According to the Office for National Statistics, unemployment in the UK is now at the lowest level for 45 years, hitting its lowest level since 1974, though wage growth softened slightly. The figures revealed that the number of people out of work in the past three months has now been falling for five years, and now the country's unemployment rate edged lower to 3.8 per cent in the three months to March. In the three months to February, the unemployment rate was 3.9%. The employment rate hit a record high of 76.1 per cent as employment jumped by 99,000 to 32.7 million. The buoyant figures show the strength of Britain's job market despite the Brexit paralysis and seemingly unending deadlock at Westminster.
Helped by changes to the state pension age, which has resulted in fewer women retiring between the ages of 60 and 65, the proportion of women in work was higher than since records began in 1971. Over the last five years, the unemployment rate for women has fallen from 6.4% to 3.7%, in comparison to a fall from 7% to 3.9% witnessed in the unemployment rate for men. The participation rate of women has seen a cultural change as fewer women are now out of work for family reasons, reflecting higher wages and older workers into the workplace.

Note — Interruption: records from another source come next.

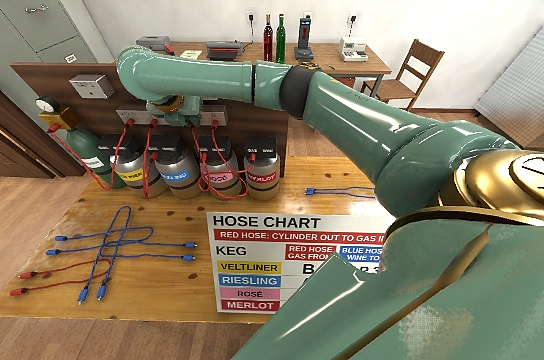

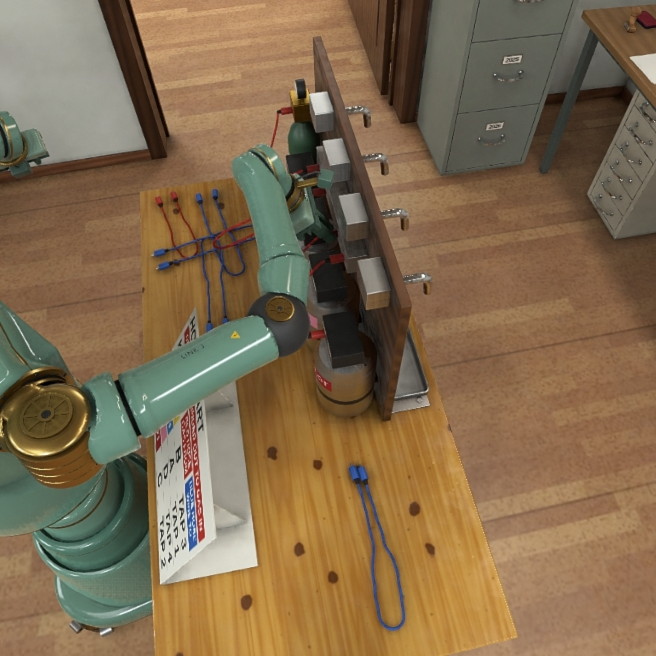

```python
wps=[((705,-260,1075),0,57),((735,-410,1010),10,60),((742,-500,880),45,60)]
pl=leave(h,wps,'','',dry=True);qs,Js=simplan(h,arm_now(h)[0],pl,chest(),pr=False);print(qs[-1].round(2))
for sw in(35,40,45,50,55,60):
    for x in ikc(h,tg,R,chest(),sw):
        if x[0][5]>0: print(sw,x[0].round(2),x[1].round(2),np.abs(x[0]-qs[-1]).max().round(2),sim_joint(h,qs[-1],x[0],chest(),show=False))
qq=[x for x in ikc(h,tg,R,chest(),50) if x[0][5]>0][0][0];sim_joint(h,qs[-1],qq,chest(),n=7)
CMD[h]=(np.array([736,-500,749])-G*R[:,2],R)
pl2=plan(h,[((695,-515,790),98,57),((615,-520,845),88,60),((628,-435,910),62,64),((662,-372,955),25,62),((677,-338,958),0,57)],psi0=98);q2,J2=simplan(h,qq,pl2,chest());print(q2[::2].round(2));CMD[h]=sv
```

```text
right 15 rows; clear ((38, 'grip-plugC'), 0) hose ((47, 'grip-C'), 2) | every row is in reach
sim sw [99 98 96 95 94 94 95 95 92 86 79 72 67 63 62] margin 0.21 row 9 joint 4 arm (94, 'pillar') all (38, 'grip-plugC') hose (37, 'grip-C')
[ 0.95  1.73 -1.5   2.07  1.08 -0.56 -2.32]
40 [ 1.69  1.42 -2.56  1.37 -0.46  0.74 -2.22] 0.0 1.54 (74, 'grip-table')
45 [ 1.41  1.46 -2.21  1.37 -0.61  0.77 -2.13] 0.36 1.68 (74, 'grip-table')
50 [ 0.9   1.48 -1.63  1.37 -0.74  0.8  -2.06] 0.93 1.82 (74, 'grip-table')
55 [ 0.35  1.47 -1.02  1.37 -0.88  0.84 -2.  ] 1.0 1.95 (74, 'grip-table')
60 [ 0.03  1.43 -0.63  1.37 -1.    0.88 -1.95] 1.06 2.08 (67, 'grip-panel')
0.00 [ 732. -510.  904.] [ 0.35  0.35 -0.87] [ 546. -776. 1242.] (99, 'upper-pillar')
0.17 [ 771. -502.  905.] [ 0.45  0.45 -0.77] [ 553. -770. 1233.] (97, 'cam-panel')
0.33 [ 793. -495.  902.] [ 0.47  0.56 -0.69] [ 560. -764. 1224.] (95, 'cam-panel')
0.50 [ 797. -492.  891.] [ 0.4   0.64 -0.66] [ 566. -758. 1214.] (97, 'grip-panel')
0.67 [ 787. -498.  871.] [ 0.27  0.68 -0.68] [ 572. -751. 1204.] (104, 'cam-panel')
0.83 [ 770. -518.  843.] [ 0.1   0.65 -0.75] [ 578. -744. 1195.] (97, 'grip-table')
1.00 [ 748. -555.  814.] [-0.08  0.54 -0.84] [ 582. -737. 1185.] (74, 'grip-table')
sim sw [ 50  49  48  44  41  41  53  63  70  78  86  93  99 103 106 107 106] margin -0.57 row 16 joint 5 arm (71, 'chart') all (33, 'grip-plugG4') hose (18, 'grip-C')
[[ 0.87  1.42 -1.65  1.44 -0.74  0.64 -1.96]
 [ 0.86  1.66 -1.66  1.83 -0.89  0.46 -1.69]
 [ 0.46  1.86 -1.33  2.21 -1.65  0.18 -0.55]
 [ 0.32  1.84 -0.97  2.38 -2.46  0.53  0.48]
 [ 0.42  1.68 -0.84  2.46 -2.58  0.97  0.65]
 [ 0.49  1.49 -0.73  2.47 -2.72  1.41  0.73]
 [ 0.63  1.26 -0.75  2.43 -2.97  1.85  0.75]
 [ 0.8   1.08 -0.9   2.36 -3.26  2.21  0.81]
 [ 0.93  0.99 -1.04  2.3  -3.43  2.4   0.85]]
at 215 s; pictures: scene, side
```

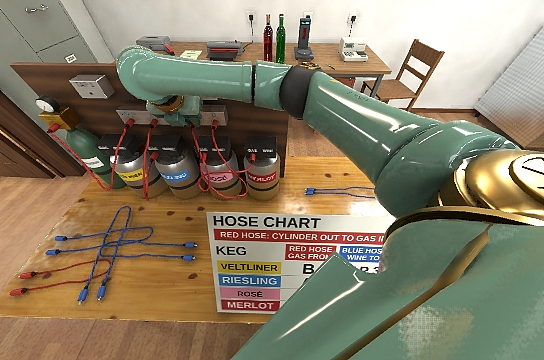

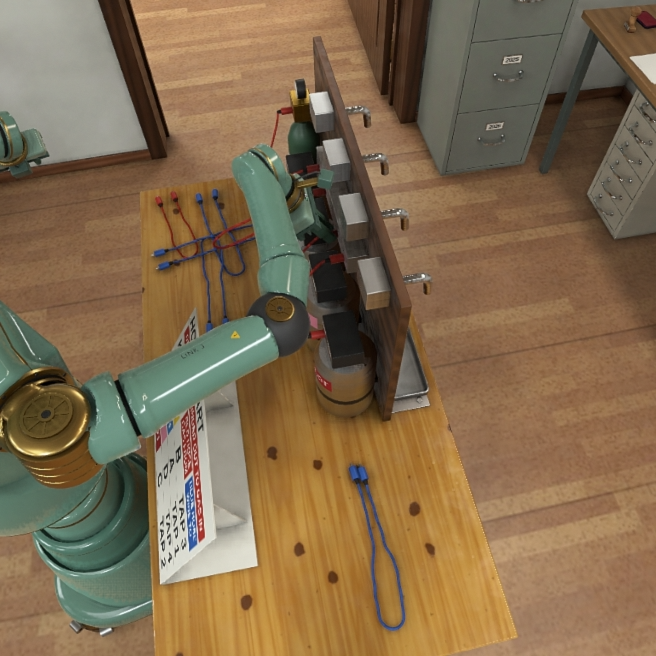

After an almost uninterrupted decline since the end of 2017, the number of EU nationals in work also rose to nearly 2.4m, a record high.
However, there are signs that the job market's resilience could be fraying with signs of market softening, as some indicators suggest that it is entering a turbulent period. The number of jobs added in the first quarter of the year was lower than the number added in the three months to February and below the market expectations. Compared with the previous quarter, the number of full-time employees dropped by 55,000, though the number of self-employed increased. Nominal earnings growth saw an end to the upward trend that began last year as it eased to 3.2 per cent, compared to 3.5 per cent in the three months to February, showing signs of at least temporarily slipping back after trending up. Moreover, if look at real earnings, it is still below their pre-financial crisis peak, though wages are rising close to their highest rates since the crisis more than a decade ago.
Though the number of vacancies remained higher than in the first quarter of last year, it fell in the three months to March, compared with the three months to January, indicating another sign that the job market could be softening. As companies continued to hire despite weak output growth, the productivity growth also fell for the third consecutive quarter.
Since employment is relatively low cost and it is easier to fire employees if business subsequently stagnates, growth in employment reflects preference by companies to employ rather than commit to long-term investment given current macro uncertainties. Analysts believe the Bank of England would maintain a wait-and-see approach on interest rates and is not expected to change its monetary policy imminently.